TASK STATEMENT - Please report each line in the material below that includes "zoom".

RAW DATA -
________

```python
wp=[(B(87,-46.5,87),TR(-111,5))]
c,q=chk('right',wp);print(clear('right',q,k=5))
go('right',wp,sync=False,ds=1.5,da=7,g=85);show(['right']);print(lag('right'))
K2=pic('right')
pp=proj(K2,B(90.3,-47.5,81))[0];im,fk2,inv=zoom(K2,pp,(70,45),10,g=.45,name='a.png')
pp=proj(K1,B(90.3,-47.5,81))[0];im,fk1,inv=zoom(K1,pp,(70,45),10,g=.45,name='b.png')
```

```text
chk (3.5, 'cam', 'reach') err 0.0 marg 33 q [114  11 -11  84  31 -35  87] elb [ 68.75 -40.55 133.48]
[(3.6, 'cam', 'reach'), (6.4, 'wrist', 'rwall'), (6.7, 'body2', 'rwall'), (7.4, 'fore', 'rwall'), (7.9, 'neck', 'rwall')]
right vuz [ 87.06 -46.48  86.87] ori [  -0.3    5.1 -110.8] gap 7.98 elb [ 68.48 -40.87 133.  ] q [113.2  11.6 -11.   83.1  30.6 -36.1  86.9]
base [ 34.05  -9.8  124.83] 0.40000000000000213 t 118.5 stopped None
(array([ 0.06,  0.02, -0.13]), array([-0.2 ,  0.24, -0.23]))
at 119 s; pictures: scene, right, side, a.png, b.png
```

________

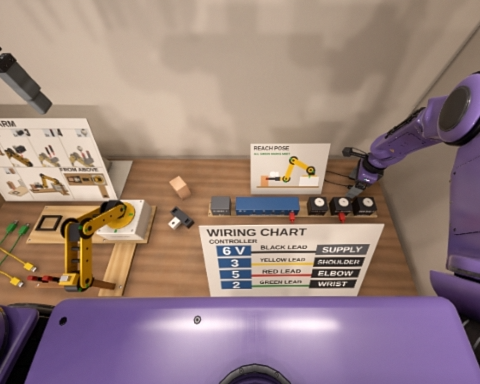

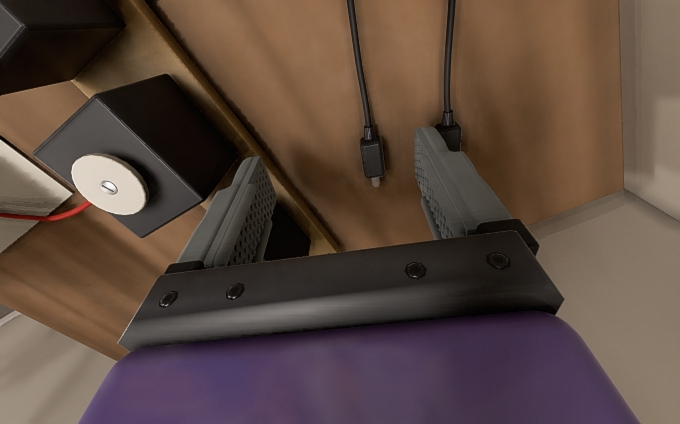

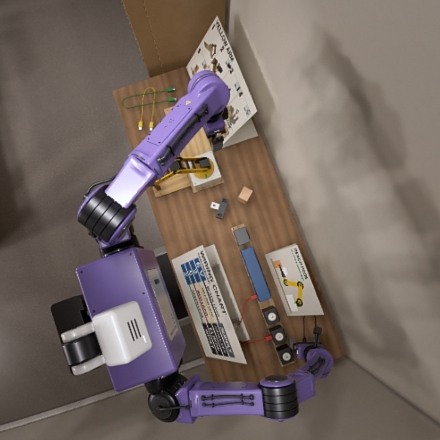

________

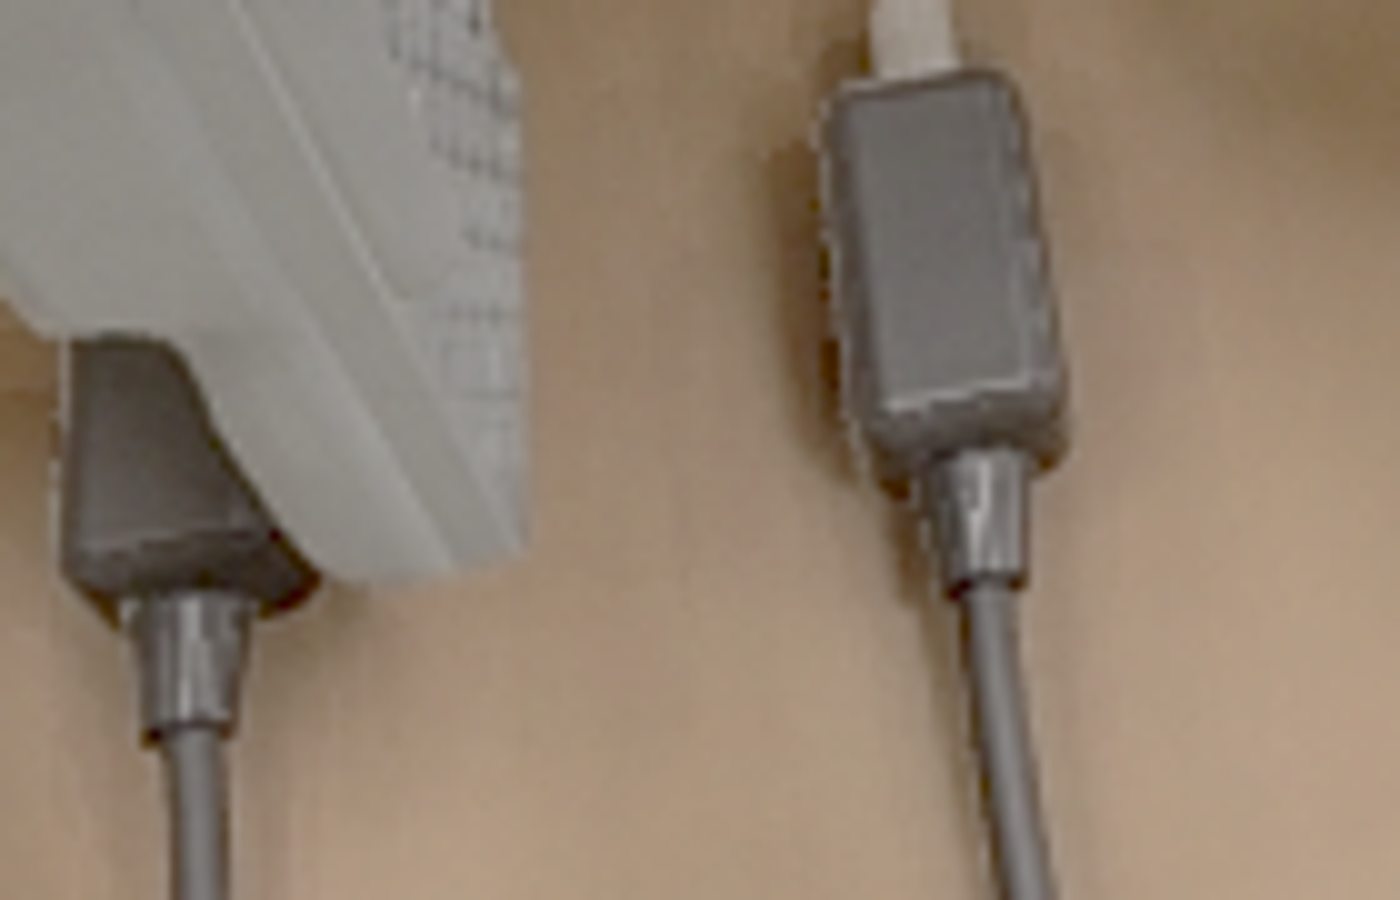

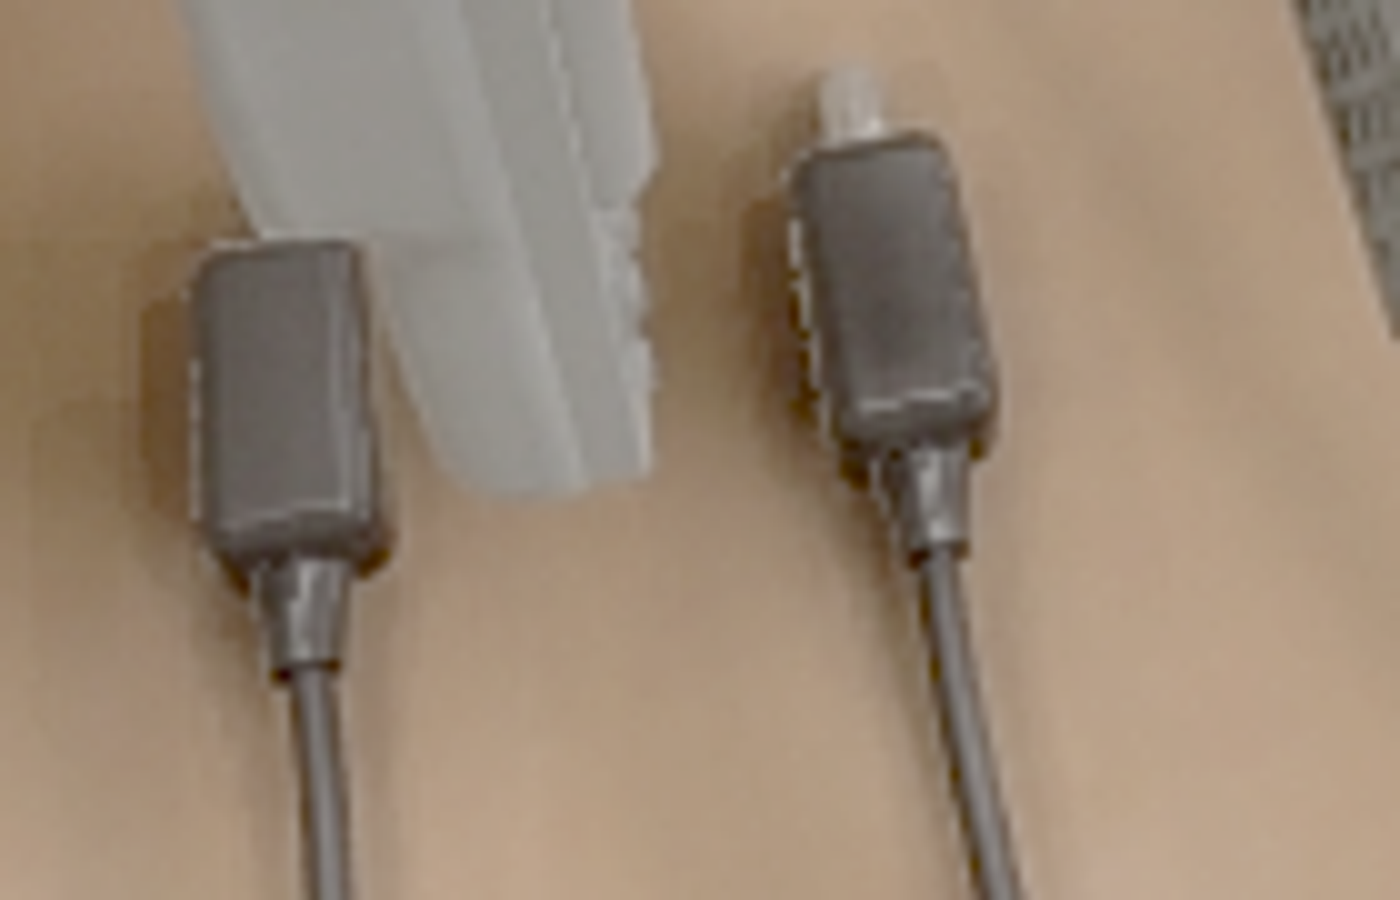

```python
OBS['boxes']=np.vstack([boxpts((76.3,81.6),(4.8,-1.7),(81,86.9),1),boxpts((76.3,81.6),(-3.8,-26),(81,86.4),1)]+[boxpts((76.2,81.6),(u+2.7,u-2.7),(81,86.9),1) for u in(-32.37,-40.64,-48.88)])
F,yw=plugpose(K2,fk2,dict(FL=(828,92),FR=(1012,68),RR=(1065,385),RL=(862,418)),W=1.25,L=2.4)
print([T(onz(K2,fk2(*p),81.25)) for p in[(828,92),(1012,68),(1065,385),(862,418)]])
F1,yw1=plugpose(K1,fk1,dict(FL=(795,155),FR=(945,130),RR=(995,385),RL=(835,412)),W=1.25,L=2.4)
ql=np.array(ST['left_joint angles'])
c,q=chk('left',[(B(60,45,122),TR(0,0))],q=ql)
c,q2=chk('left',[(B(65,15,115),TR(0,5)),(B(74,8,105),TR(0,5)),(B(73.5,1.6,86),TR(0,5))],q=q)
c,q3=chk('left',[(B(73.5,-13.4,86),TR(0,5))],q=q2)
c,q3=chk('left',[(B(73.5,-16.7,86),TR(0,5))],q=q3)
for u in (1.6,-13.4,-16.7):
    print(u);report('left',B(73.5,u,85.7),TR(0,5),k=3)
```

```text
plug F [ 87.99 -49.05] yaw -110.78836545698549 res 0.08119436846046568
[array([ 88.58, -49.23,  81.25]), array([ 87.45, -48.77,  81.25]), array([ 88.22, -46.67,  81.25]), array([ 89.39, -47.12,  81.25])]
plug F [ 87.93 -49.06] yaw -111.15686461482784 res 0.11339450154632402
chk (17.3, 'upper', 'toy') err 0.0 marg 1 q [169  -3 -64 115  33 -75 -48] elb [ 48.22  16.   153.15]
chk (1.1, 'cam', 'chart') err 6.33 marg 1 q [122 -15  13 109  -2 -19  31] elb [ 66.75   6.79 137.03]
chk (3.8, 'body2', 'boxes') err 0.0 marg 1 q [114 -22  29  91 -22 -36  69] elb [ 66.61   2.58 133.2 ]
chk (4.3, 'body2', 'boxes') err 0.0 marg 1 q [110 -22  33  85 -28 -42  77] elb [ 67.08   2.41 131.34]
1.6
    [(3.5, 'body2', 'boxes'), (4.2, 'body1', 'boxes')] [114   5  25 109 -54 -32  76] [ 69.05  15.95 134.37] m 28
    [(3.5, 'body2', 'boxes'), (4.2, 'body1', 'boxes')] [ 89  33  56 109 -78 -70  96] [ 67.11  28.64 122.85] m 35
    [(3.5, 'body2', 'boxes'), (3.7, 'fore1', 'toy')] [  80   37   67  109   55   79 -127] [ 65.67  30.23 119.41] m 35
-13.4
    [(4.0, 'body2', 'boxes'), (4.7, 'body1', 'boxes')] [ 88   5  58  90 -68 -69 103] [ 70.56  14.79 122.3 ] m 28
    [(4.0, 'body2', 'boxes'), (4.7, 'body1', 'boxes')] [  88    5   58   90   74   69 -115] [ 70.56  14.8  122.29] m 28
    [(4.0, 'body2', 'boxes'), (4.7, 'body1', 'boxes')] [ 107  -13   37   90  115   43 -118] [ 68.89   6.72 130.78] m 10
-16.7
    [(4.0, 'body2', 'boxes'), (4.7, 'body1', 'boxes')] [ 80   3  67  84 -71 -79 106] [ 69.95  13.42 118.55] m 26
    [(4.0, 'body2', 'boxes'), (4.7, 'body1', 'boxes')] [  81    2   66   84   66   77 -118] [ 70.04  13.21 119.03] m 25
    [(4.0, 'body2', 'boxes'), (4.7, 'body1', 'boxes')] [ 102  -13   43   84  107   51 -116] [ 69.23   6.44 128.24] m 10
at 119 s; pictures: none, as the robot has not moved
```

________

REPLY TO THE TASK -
pp=proj(K2,B(90.3,-47.5,81))[0];im,fk2,inv=zoom(K2,pp,(70,45),10,g=.45,name='a.png')
pp=proj(K1,B(90.3,-47.5,81))[0];im,fk1,inv=zoom(K1,pp,(70,45),10,g=.45,name='b.png')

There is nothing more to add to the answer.